State Budget Slices Deep

Scott McCown is executive director of the Center for Public Policy Priorities, a think tank in Austin. He calls the state's proposed cuts just crazy.

"We have $9.4 billion in the Rainy Day fund, which we have saved for this very kind of situation. And for some odd reason, even though they spent all the Rainy Day fund to deal with the last recession, they've suddenly decided that it's unavailable. I mean it's...it's crazy."

McCown says the current budget proposals are 28 percent short of the money needed to meet current spending. That doesn't account for any growth in the future. That's why he says it's imperative for lawmakers to use the Rainy Day Fund.

But Governor Rick Perry has made it clear he doesn't want to dip into the fund.
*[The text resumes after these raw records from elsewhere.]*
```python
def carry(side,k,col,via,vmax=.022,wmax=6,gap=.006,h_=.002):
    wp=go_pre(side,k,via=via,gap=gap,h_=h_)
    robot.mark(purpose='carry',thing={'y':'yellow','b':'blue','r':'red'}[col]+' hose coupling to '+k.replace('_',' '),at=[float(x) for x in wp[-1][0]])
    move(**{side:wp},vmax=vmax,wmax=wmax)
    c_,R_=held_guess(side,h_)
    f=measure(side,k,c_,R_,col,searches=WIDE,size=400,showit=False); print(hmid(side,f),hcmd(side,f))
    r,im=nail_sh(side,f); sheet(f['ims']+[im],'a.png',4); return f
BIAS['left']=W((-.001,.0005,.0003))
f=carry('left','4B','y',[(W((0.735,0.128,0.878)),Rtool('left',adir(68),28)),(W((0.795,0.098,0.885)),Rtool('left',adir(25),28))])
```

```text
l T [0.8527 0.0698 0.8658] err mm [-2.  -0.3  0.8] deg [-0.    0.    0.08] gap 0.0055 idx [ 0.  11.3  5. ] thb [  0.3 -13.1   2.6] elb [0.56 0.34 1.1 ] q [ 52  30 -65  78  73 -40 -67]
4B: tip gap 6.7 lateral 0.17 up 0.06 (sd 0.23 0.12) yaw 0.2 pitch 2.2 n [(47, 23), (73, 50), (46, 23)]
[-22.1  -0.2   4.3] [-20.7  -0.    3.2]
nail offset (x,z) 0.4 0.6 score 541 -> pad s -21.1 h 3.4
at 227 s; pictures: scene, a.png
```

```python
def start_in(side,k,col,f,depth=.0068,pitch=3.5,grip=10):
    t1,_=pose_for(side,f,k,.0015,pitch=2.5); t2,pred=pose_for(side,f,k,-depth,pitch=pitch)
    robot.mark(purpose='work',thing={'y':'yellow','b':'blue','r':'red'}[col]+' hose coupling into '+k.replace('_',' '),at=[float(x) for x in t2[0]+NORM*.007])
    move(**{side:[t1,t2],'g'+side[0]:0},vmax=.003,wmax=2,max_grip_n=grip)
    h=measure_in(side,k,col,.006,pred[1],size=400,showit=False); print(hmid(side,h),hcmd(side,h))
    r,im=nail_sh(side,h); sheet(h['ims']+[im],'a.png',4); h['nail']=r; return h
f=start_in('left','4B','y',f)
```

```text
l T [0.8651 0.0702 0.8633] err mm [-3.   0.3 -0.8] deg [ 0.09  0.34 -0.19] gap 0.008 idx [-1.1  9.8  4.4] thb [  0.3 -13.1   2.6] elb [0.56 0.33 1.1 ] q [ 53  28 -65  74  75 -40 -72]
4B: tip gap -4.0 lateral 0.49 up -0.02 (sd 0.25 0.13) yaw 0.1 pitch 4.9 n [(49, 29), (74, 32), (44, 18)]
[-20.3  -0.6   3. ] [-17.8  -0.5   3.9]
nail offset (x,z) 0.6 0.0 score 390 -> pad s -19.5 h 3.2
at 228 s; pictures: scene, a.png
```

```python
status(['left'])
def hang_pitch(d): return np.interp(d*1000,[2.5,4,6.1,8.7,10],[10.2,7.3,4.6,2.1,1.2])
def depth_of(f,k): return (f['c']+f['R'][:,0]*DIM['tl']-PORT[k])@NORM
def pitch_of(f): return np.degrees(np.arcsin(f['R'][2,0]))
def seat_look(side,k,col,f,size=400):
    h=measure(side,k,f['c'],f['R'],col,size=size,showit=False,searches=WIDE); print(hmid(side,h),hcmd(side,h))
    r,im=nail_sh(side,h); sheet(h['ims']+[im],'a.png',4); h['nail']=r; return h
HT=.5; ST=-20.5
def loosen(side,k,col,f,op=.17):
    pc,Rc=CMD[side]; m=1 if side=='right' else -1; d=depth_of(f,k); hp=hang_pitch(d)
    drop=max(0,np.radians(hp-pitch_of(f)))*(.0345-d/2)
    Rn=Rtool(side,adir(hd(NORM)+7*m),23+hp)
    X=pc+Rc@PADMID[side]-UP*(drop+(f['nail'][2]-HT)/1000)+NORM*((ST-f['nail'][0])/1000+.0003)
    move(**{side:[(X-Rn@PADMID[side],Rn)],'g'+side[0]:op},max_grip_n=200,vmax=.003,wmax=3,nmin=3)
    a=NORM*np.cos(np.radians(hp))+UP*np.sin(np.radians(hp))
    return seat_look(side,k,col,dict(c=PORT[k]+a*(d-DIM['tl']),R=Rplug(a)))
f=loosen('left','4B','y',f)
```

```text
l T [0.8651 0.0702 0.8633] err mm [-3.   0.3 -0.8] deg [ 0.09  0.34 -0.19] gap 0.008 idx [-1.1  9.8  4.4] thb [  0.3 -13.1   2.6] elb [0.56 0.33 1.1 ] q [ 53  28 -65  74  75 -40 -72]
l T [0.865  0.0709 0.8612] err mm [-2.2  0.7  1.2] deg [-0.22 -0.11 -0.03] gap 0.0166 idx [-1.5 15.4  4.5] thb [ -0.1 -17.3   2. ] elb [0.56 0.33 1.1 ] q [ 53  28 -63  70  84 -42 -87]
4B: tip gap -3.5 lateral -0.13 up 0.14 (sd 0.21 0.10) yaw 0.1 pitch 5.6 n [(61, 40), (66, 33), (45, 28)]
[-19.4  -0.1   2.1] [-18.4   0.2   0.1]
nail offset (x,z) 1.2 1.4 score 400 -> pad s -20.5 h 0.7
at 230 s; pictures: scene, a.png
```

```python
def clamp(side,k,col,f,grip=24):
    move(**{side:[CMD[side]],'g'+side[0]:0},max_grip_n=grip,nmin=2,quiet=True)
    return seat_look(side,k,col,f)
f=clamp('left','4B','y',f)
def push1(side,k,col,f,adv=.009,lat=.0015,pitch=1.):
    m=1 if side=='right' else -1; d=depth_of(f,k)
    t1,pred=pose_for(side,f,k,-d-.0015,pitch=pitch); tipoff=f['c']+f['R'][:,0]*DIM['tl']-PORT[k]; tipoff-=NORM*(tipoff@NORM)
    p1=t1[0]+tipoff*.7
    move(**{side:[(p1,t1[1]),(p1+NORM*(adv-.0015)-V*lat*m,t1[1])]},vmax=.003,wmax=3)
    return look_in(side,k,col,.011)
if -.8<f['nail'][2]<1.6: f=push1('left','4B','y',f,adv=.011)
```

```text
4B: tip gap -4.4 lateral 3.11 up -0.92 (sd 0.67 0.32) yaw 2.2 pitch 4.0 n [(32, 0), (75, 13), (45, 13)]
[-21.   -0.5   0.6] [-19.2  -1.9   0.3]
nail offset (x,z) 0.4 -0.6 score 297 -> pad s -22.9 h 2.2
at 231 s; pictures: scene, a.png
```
Mark Jones chairs the Political Science Department at Rice University. He says much of what you're hearing out of Austin right now will change before the session ends.

"Part of that is just strategic negotiation. If they start off saying they don't want to tap it at all, then those who are reticent to spend much of it will be seen as compromising if they allow half of it to be spent. So part of it is politicking."

Part of it is also a result of the huge influx of freshmen lawmakers in Austin.

"Who really believe that they came with a mandate not only to not raise taxes, but also to make the state live within its means, which in this case means not paying for recurring expenses out of your savings account."

The likely scenario, according to Jones, is that lawmakers will end up using about half of the Rainy Day fund. But the state will still face as much as $20 billion in cuts and that could have an unexpected consequence.

"A lot of the actual cuts are going to be passed on to the school districts and community college districts and hospital districts, that in turn are probably going to raise taxes."

Jones says it's clear the Rainy Day fund won't rescue the state from having to make deep cuts — but using it could
make those cuts a bit easier to bear.

But a super majority of state lawmakers will have to agree to make that happen. Use of the fund requires a two thirds vote in both the house and senate.